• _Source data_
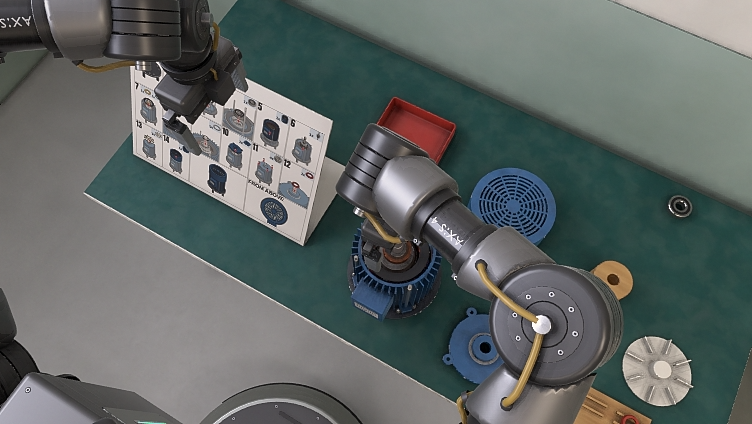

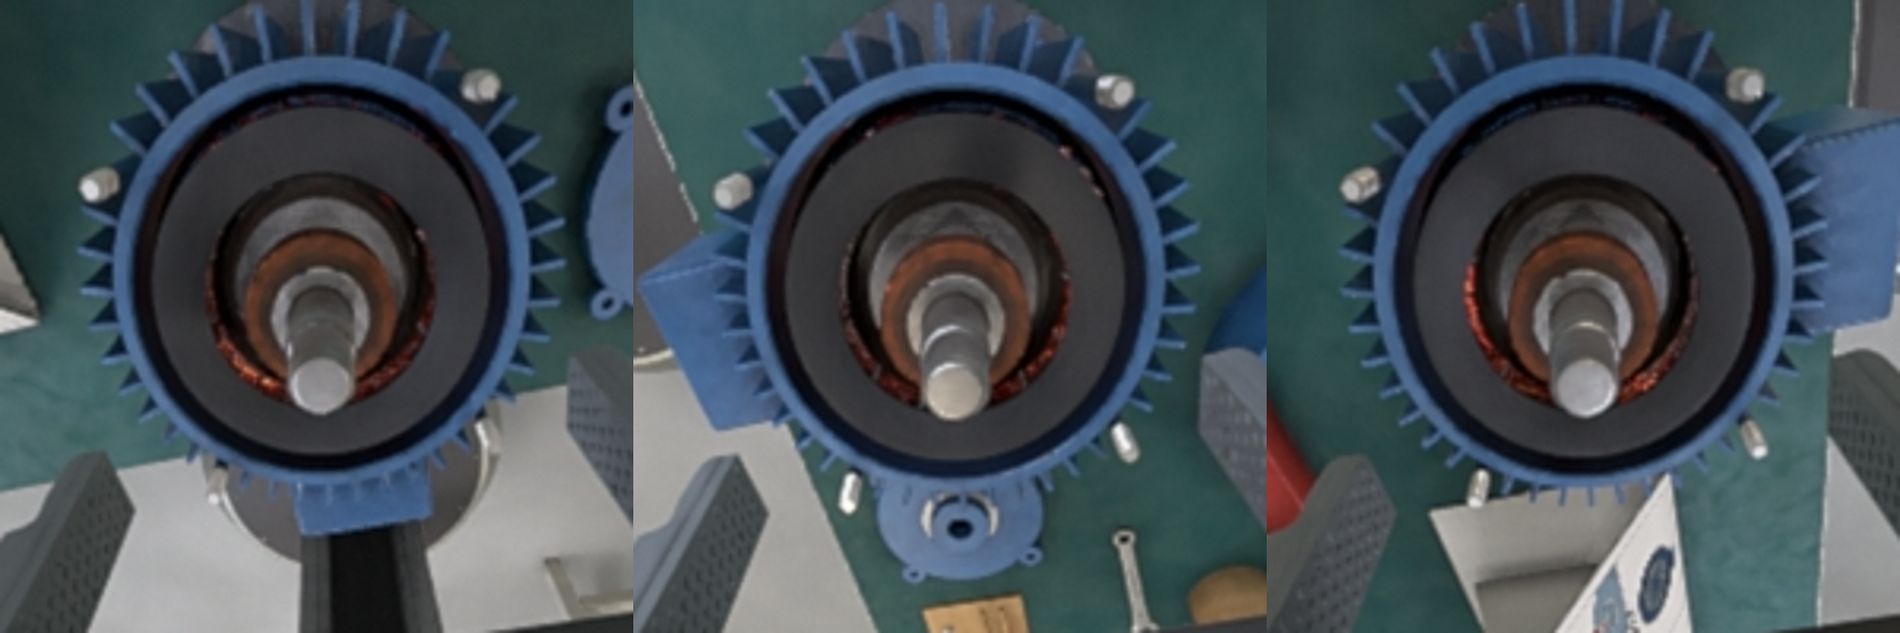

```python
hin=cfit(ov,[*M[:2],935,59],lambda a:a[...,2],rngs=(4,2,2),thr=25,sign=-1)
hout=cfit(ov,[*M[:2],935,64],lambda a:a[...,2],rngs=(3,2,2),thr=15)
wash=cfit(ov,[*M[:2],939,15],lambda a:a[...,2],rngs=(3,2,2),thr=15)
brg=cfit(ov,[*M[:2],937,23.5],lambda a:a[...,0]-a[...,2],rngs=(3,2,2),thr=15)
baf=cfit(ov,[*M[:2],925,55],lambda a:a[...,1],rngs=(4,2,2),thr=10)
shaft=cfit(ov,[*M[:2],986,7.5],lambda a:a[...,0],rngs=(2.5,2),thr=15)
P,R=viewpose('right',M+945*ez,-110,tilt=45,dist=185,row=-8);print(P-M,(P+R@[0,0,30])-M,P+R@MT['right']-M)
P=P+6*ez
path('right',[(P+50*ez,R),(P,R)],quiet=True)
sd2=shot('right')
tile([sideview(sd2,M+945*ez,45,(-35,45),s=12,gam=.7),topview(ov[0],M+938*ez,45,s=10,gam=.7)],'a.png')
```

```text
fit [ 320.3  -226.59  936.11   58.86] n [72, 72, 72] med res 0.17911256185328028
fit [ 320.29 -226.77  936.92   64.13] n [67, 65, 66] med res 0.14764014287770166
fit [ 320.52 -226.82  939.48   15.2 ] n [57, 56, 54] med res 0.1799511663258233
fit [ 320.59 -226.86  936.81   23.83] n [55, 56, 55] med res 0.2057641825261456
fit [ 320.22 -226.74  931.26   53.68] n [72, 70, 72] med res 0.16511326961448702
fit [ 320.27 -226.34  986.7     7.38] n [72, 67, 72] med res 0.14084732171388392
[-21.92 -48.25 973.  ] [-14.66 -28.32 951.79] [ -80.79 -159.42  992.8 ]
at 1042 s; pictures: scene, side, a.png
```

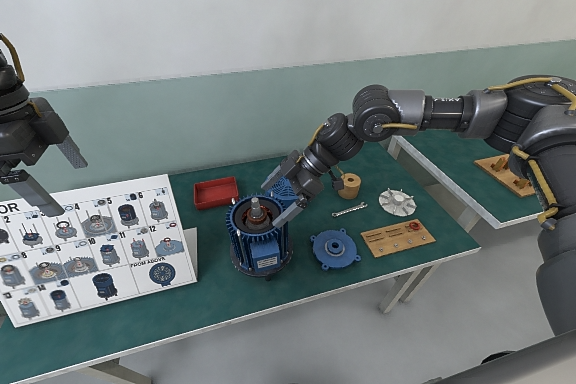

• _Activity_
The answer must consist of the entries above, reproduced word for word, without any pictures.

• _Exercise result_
```python
hin=cfit(ov,[*M[:2],935,59],lambda a:a[...,2],rngs=(4,2,2),thr=25,sign=-1)
hout=cfit(ov,[*M[:2],935,64],lambda a:a[...,2],rngs=(3,2,2),thr=15)
wash=cfit(ov,[*M[:2],939,15],lambda a:a[...,2],rngs=(3,2,2),thr=15)
brg=cfit(ov,[*M[:2],937,23.5],lambda a:a[...,0]-a[...,2],rngs=(3,2,2),thr=15)
baf=cfit(ov,[*M[:2],925,55],lambda a:a[...,1],rngs=(4,2,2),thr=10)
shaft=cfit(ov,[*M[:2],986,7.5],lambda a:a[...,0],rngs=(2.5,2),thr=15)
P,R=viewpose('right',M+945*ez,-110,tilt=45,dist=185,row=-8);print(P-M,(P+R@[0,0,30])-M,P+R@MT['right']-M)
P=P+6*ez
path('right',[(P+50*ez,R),(P,R)],quiet=True)
sd2=shot('right')
tile([sideview(sd2,M+945*ez,45,(-35,45),s=12,gam=.7),topview(ov[0],M+938*ez,45,s=10,gam=.7)],'a.png')
```

```text
fit [ 320.3  -226.59  936.11   58.86] n [72, 72, 72] med res 0.17911256185328028
fit [ 320.29 -226.77  936.92   64.13] n [67, 65, 66] med res 0.14764014287770166
fit [ 320.52 -226.82  939.48   15.2 ] n [57, 56, 54] med res 0.1799511663258233
fit [ 320.59 -226.86  936.81   23.83] n [55, 56, 55] med res 0.2057641825261456
fit [ 320.22 -226.74  931.26   53.68] n [72, 70, 72] med res 0.16511326961448702
fit [ 320.27 -226.34  986.7     7.38] n [72, 67, 72] med res 0.14084732171388392
[-21.92 -48.25 973.  ] [-14.66 -28.32 951.79] [ -80.79 -159.42  992.8 ]
at 1042 s; pictures: scene, side, a.png
```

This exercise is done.